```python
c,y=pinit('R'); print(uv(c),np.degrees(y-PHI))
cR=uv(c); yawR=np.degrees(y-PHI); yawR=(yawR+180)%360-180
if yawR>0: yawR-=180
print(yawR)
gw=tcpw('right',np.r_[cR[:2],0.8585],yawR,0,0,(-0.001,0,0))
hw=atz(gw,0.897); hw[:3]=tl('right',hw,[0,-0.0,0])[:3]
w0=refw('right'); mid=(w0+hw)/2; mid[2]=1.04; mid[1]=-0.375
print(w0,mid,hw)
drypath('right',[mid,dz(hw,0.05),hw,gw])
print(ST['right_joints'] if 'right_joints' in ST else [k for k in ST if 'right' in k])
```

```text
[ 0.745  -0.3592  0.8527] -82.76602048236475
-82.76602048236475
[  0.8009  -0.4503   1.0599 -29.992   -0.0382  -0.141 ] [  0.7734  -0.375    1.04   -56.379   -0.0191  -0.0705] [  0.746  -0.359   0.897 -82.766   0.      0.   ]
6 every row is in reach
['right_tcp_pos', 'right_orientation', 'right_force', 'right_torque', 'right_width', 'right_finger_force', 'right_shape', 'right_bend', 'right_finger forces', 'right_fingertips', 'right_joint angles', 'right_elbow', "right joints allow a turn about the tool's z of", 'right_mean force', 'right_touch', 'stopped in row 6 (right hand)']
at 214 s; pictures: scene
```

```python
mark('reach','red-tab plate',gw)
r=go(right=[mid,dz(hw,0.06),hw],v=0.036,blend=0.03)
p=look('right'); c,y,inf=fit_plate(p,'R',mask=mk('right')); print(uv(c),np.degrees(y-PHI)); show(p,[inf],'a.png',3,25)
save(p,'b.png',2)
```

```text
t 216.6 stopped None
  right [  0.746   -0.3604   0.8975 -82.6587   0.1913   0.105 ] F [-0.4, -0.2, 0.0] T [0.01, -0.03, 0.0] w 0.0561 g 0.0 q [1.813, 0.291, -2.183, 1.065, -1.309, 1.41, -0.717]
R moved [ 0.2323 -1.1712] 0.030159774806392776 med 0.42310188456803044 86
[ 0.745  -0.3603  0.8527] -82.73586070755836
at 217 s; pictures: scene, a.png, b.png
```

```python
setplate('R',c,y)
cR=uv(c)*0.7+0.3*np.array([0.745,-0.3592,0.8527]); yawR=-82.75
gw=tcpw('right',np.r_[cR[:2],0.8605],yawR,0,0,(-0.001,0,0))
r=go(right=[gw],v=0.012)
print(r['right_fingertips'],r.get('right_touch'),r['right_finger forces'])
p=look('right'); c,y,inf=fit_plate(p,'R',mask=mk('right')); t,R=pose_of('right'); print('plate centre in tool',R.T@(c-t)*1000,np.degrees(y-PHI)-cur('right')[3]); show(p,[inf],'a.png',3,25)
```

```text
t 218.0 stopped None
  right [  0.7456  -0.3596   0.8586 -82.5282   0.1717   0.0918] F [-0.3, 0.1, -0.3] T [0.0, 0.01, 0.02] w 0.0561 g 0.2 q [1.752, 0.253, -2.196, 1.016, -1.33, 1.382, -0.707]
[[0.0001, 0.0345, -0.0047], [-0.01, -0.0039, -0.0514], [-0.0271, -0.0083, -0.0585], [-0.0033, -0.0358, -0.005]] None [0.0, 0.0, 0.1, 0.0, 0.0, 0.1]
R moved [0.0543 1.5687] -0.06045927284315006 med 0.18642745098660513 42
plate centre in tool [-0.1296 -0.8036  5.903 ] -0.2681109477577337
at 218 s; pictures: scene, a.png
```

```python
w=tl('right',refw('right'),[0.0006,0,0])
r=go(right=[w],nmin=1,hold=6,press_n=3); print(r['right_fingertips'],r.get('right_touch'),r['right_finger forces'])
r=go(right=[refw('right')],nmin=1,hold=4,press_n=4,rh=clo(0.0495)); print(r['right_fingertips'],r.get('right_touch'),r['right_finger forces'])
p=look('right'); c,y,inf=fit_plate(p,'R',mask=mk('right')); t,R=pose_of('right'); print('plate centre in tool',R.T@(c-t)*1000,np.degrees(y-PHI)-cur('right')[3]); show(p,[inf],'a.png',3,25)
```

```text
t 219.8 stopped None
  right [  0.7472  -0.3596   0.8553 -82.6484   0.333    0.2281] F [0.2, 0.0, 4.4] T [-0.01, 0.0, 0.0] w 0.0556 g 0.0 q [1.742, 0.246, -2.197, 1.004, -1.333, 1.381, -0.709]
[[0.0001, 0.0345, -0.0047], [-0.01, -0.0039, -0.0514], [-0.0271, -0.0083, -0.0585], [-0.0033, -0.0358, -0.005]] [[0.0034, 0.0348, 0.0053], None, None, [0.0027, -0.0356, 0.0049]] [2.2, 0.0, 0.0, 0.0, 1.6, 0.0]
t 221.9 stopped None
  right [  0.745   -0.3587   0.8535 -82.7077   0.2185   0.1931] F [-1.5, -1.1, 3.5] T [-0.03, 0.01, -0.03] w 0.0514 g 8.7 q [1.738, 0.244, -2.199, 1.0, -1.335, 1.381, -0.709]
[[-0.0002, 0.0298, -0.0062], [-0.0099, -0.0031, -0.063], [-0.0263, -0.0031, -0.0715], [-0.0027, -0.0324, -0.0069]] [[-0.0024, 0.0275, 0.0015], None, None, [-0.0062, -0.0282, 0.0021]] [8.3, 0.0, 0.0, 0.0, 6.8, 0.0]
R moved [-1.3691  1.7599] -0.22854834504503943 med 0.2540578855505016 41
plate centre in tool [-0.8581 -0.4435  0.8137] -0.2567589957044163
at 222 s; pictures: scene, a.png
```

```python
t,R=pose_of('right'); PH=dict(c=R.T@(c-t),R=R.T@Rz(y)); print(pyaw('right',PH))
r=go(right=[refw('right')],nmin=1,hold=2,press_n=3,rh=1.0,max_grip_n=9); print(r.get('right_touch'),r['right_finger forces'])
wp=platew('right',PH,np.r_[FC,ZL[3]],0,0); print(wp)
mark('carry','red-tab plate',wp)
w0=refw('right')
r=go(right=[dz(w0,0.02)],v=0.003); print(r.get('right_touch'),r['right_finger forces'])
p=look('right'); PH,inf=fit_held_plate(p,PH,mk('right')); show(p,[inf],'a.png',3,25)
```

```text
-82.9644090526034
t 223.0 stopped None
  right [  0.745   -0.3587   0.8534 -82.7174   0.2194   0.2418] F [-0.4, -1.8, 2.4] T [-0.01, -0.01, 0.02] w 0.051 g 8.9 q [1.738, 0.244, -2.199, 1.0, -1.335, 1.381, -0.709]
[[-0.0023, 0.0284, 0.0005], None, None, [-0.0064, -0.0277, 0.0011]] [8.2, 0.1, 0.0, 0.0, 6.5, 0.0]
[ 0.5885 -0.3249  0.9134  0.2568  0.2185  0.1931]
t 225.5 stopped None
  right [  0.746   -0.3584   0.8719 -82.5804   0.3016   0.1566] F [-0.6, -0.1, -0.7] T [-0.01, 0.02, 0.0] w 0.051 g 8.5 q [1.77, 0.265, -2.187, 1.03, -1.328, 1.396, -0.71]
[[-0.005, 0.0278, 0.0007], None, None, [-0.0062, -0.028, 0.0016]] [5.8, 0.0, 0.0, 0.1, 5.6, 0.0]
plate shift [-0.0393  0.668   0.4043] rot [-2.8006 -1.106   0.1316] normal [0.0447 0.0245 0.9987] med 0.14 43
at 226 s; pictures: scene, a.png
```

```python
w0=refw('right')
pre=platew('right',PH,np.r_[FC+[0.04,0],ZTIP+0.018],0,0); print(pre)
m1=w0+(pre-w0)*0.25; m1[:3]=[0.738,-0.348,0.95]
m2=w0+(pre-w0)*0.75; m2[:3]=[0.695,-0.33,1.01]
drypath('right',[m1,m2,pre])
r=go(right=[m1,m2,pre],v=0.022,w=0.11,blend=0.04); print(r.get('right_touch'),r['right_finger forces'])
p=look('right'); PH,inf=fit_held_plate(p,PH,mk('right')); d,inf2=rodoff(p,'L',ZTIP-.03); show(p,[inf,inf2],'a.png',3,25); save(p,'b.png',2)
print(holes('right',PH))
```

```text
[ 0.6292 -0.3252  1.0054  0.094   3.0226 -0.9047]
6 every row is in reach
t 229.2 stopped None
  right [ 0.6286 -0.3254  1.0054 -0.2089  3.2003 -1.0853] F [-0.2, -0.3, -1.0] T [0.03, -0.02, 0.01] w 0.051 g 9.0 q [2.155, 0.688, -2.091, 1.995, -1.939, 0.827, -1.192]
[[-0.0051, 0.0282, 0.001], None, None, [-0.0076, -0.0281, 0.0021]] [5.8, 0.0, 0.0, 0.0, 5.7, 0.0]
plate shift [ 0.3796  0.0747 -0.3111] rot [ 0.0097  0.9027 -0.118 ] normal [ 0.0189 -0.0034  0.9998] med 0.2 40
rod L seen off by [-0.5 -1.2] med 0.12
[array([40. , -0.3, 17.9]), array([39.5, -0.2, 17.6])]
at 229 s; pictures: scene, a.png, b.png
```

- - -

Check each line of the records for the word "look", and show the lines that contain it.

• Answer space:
p=look('right'); c,y,inf=fit_plate(p,'R',mask=mk('right')); print(uv(c),np.degrees(y-PHI)); show(p,[inf],'a.png',3,25)
p=look('right'); c,y,inf=fit_plate(p,'R',mask=mk('right')); t,R=pose_of('right'); print('plate centre in tool',R.T@(c-t)*1000,np.degrees(y-PHI)-cur('right')[3]); show(p,[inf],'a.png',3,25)
p=look('right'); c,y,inf=fit_plate(p,'R',mask=mk('right')); t,R=pose_of('right'); print('plate centre in tool',R.T@(c-t)*1000,np.degrees(y-PHI)-cur('right')[3]); show(p,[inf],'a.png',3,25)
p=look('right'); PH,inf=fit_held_plate(p,PH,mk('right')); show(p,[inf],'a.png',3,25)
p=look('right'); PH,inf=fit_held_plate(p,PH,mk('right')); d,inf2=rodoff(p,'L',ZTIP-.03); show(p,[inf,inf2],'a.png',3,25); save(p,'b.png',2)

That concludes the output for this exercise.